Outre ces éléments de droit, on peut par ailleurs relever plusieurs éléments de fait notables, relatives à la qualité des liens entretenus par l'ensemble des membres du Groupe APRI. Il s'agit en premier lieu de l'existence avérée d'une politique de communication commune au niveau du Groupe APRI et d'un projet de constitution d'une société de gestion commune des actifs détenus par les membres du groupe. En outre, le Groupe APRI semble envisager l'éventualité de se voir soumis à l'obligation de production de comptes combinés, prévue par l'article L. 931-4 du Code de sécurité sociale, dans les conditions d'un décret non encore publié (cf. note 3) .
Cependant, ces éléments relatives à l'existence d'une politique d'ensemble du groupe ne permettent pas, au cas d'espèce, de démontrer en eux-mêmes, avec certitude, l'existence d'une unité économique véritable au sens précité. Il convient donc d'examiner les éléments de fait caractérisant plus spécifiquement la nature des liens entre APRI et IPRIS.
Il ressort ainsi des informations contenues dans votre dossier de notification ainsi que des éléments et déclarations recueillis auprès de vos services et de la direction comptable du groupe dans le cadre de l'instruction de ce dossier, que APRI et IPRIS ont adopté une politique commerciale commune dès l'adhésion d'IPRIS au Groupe APRI le 24 janvier 1999. Cette politique commune s'est en particulier traduite par :
la mise à disposition du Groupe APRI des personnels d'IPRIS chargés de la commercialisation des produits IPRIS ;
la cessation du recours au courtage par IPRIS au profit d'une gestion directe des contrats IPRIS par APRI ;
l'extinction de toute nouvelle recherche d'adhésion d'entreprises à IPRIS, les nouveaux contrats d'adhésion étant systématiquement souscrits auprès d'APRI ;
la négociation, par le Groupe APRI, de nouvelles garanties de réassurance d'IPRIS auprès de la CNP et la résiliation des contrats de réassurance précédemment conclu par IPRIS auprès de deux autres réassureurs.
Au vu des éléments du dossier, force est donc de constater que l'adhésion d'IPRIS au Groupe APRI en 1999 a eu d'ores et déjà pour effet une intégration poussée d'IPRIS au sein du groupe ainsi que la reprise de l'essentiel de la gestion commerciale des activités de ce dernier par APRI.

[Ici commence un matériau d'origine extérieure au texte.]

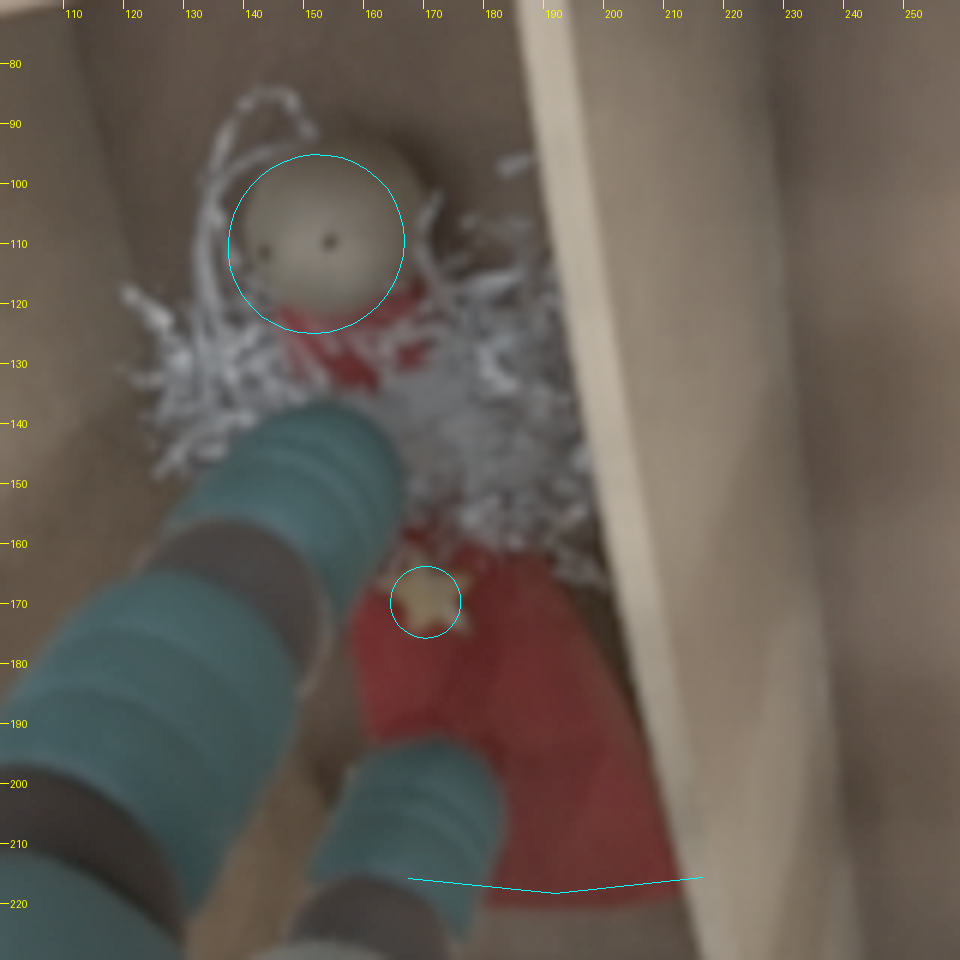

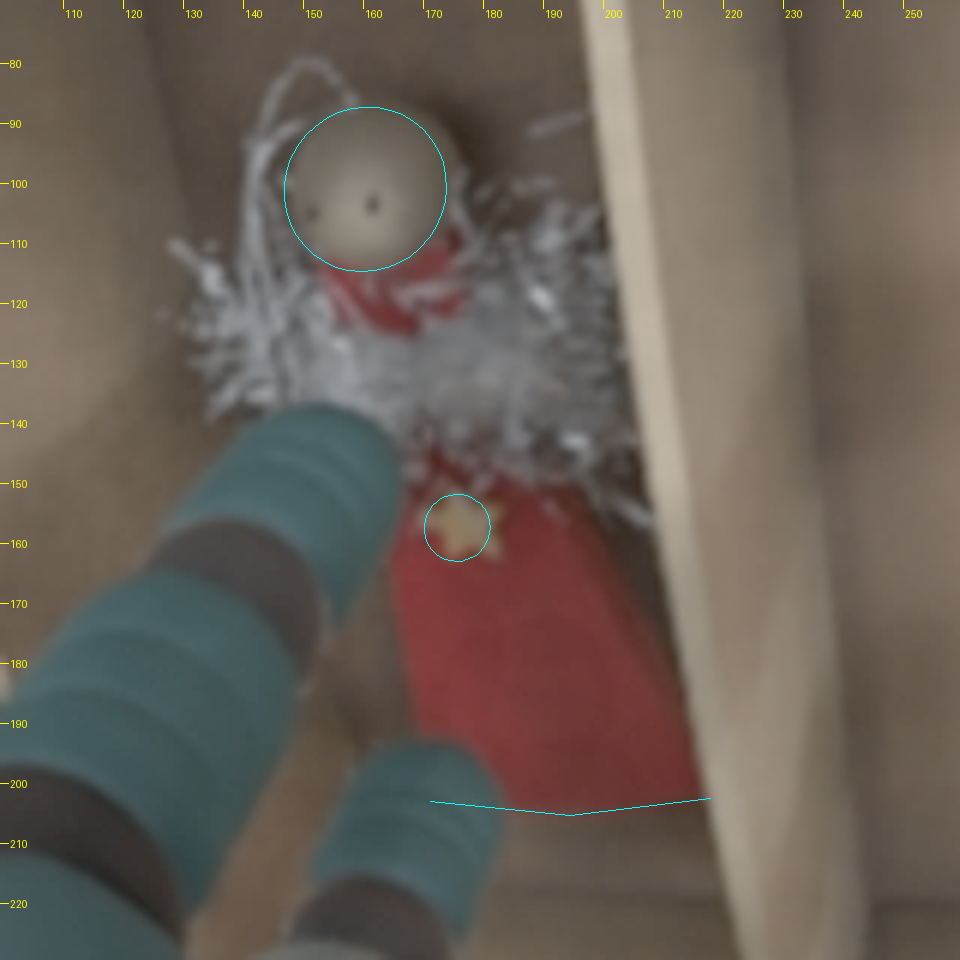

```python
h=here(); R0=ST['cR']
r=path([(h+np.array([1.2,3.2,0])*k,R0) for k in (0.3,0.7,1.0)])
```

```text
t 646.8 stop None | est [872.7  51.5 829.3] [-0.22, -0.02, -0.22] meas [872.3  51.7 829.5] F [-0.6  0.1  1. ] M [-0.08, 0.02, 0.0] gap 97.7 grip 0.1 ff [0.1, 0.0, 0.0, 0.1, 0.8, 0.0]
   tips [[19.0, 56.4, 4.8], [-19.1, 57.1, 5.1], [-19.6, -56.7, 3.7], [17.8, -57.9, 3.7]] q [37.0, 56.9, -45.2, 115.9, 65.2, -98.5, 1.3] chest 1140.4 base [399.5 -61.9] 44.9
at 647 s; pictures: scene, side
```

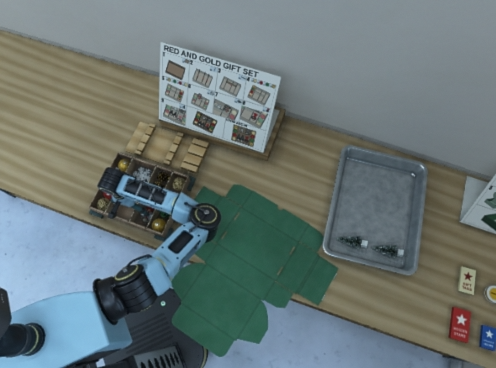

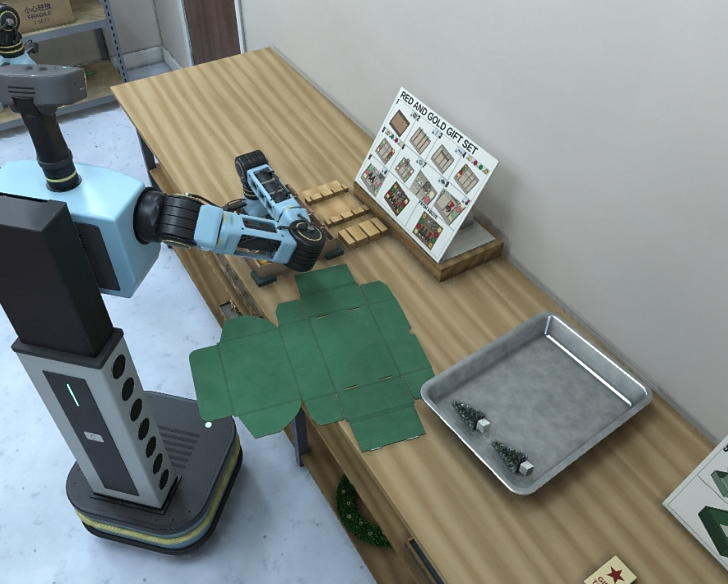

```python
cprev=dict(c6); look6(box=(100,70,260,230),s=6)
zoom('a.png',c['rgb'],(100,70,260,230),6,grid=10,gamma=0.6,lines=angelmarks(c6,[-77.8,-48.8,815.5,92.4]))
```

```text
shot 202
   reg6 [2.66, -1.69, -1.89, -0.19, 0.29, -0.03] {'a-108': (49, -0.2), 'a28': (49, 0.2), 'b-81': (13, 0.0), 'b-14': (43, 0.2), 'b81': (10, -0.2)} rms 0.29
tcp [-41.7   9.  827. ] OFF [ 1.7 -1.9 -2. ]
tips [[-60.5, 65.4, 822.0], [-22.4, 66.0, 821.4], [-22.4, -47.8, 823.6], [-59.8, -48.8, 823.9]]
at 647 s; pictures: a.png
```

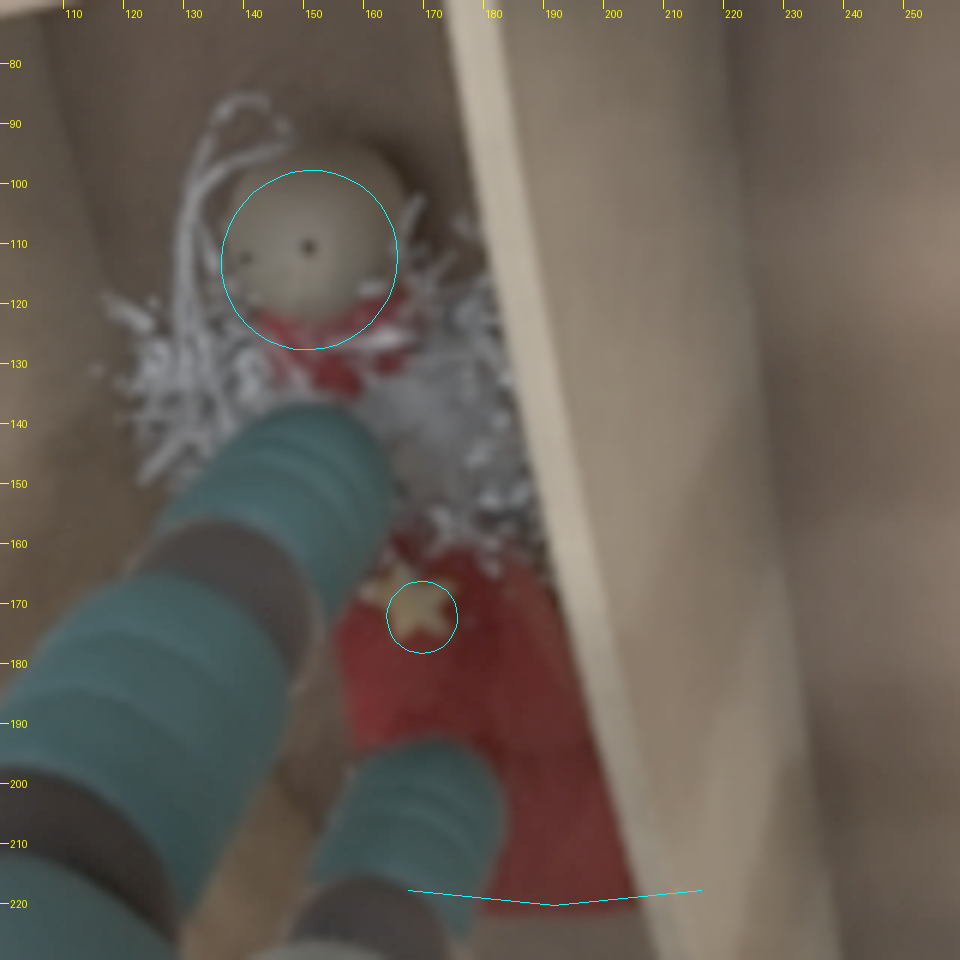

Sur la base de ces éléments, il convient donc de conclure que l'opération notifiée ne constitue pas une concentration au sens des dispositions des articles L. 430-1 et suivants du Code de commerce relatives à la concentration économique.
Je vous prie d'agréer, monsieur le président, l'expression de mes sentiments les meilleurs.
NOTE (S) :
(1) Cf. rapport annuel 2000 du CTIP.
(2) Cf. point 7 de la communication concernant la notion de concentration au sens du règlement (CE) n° 4064-89 ; JOCE 98-C 66/02 du 2 mars 1998.
(3) Selon le règlement du Comité de la réglementation comptable n° 2000-05 du 7 décembre 2000, seraient notamment soumis à cette obligation, les entreprises d'assurances qui ont des services communs assez étendus pour engendrer un comportement commercial commun ou qui entretiennent entre elles des liens de réassurance importants et durables.